SIMON: Well, explain, you were in prison in Egypt for five years.

NAWAZ: My arrest in Egypt happened in 2002, and I was convicted to five years as a political prisoner. Adopted by Amnesty International as a prisoner of conscience because they said - and I think correctly so - they said this man has extremist ideas but he shouldn't have been imprisoned for them and certainly shouldn't have faced torture for them. And so we will campaign for his release, despite disagreeing with everything he says. And that was, for me, a turning point. It was the first time in my, up until then, very young life. I was only 24 after all of this had happened. It was the first time in my very young life that anyone who I hadn't considered as being from my people - meaning Muslims at that time, I had a very restrictive definition of who my people were - had campaigned for my rights.
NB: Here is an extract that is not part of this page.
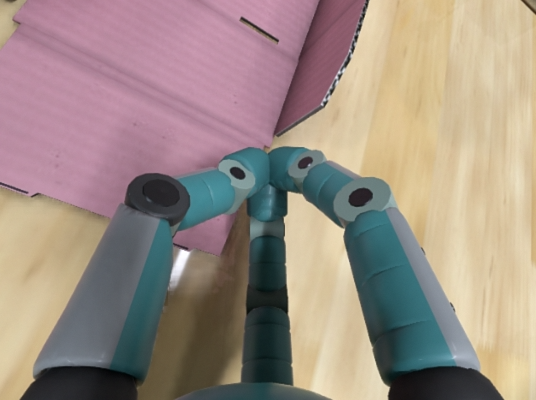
And so Amnesty campaigned for my rights, and it touched my heart in a way that really did make me think. And that was the beginning of my journey towards a more liberal, democratic, human rights approach to engaging with society.
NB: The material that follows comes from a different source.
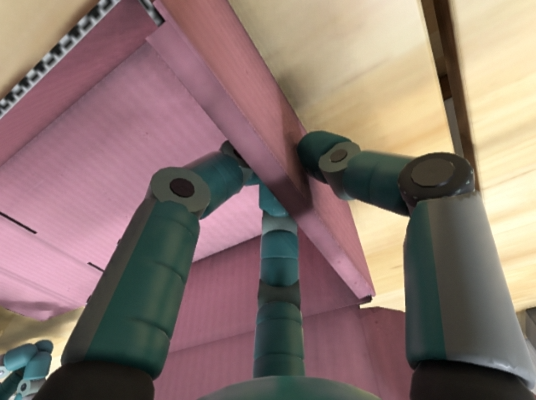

SIMON: I think we might all benefit by hearing one of your old recruiting talks. Is that possible? We don't have to do the whole thing but what...
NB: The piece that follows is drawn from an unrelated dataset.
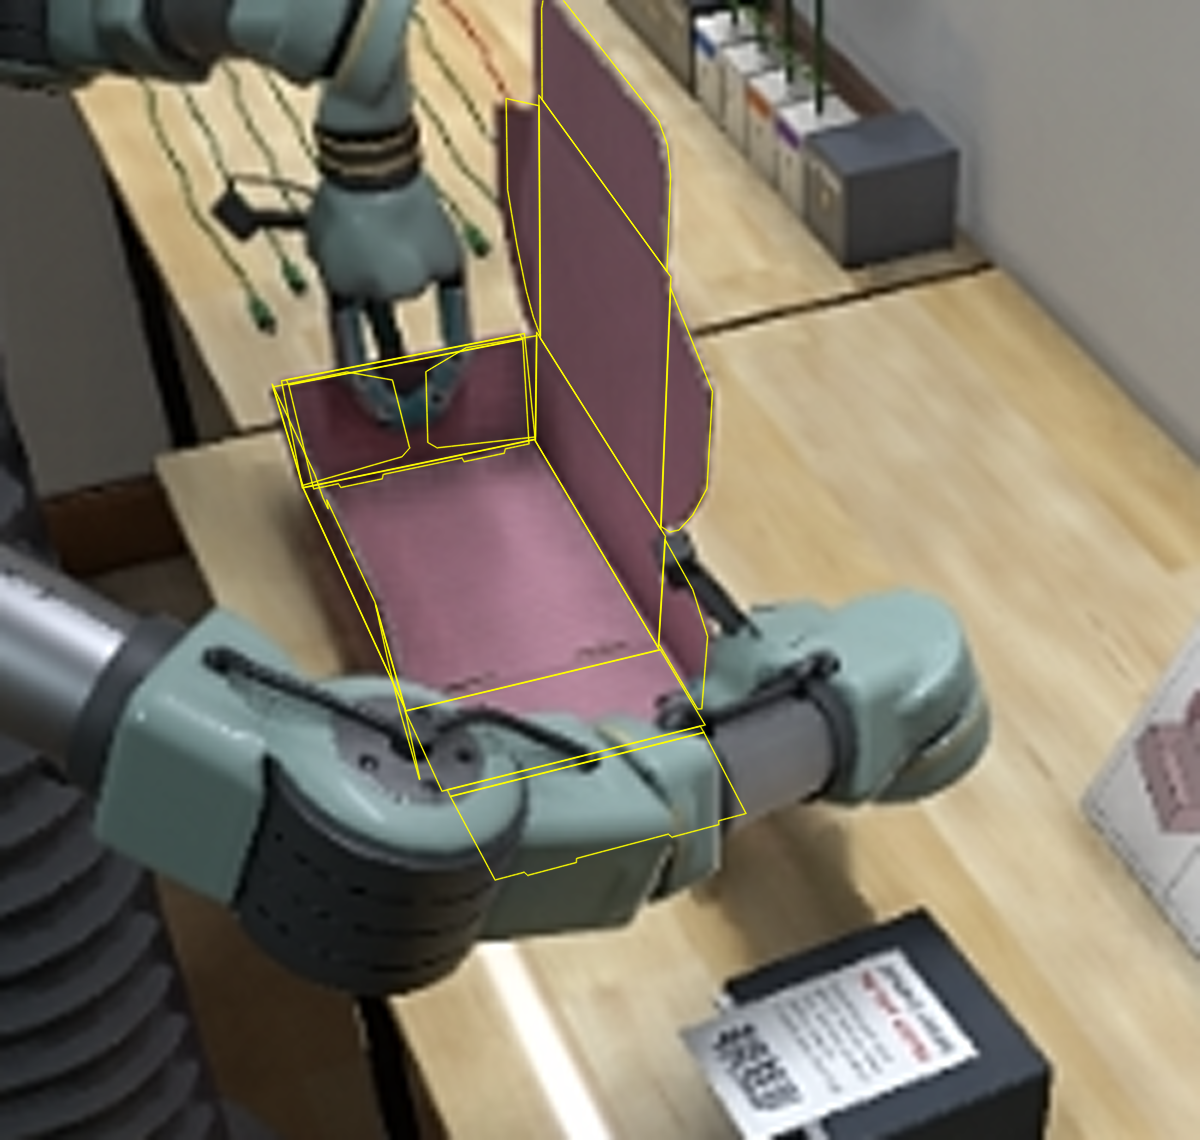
NAWAZ: Well, my autobiography, "Radical," has passages that actually are in the voice of me, as if I was still of that mind-set. I just want to remind you readers that this was me as I was then. In no way do I think like this anymore. And in fact, I've dedicated my life to combating a lot of this, what I call a half truth. And here we go. (Reading) you drop bombs on my people, while knowing full well that the level of collateral damage - we call them innocent Muslims - will far exceed the damage to any legitimate target. How many deaths of untargeted civilians, by your hands, entitle us to respond? Five? Ten? A hundred? Half a million? Are 3,000 deaths enough to make you feel the pain of each and every mother you untargeted with depleted uranium? If not, then know that our intentions in bringing you death can also be noble. We too shroud destruction and humane concerns. You do not have a monopoly on reaping devastation off the back of good intentions, and don't you dare claim such a thing.

SIMON: That's quite a compelling talk.

NAWAZ: Just to emphasize, of course, that's half the truth.

SIMON: Yeah.

NAWAZ: Because despite what we think of the invasion of Iraq, at the end of the day, what ISIL is doing has got nothing to do with that foreign policy decision. They are - or they were - attempting at genocide against the Yazidi community in Iraq, who had nothing to do with the invasion of that country. Or killing and expelling the Iraqi Christians, or the Iraqi Shia, and beheading them. You know, these people are entirely innocent. And so the other half of the story is that the jihadist extremist groups have become the very monster they claim they're attempting to fight.

SIMON: Do you have any one or two solid pieces of advice that you might give countries now that are worried about this threat?

NAWAZ: Well, I think I would encourage leaders to start working with communities in order to inoculate angry, young teenagers. And there are many non-Muslims who are joining them as converts, as well. So that's why I say angry young teenagers rather than just Muslims. And it means that everyone is responsible. Media is responsible for not perpetuating the myth of a clash of civilizations. This is not a clash between the West and Islam. My very presence indicates this is indeed a struggle within the Muslim communities to reclaim a hijacked faith as well. But communities themselves are responsible - Muslim and non - because everyone is tasked with the charge of facing down any extremist propaganda. Whether it comes from the far right anti-Muslim crowd - and we've got the rise and the upsurge of that in Europe at the moment - and also from the Islamist extremist crowd. Muslim communities themselves, as they expect mainstream society to stand down racists, must do more to also stand down the Islamist extremists. You know, 500 British Muslims don't just get up and leave in a vacuum.

SIMON: Maajid Nawaz. He is the author of the book "Radical" and cofounder of Quilliam, a counterterrorism organization in the U.K. Thanks so much for being with us.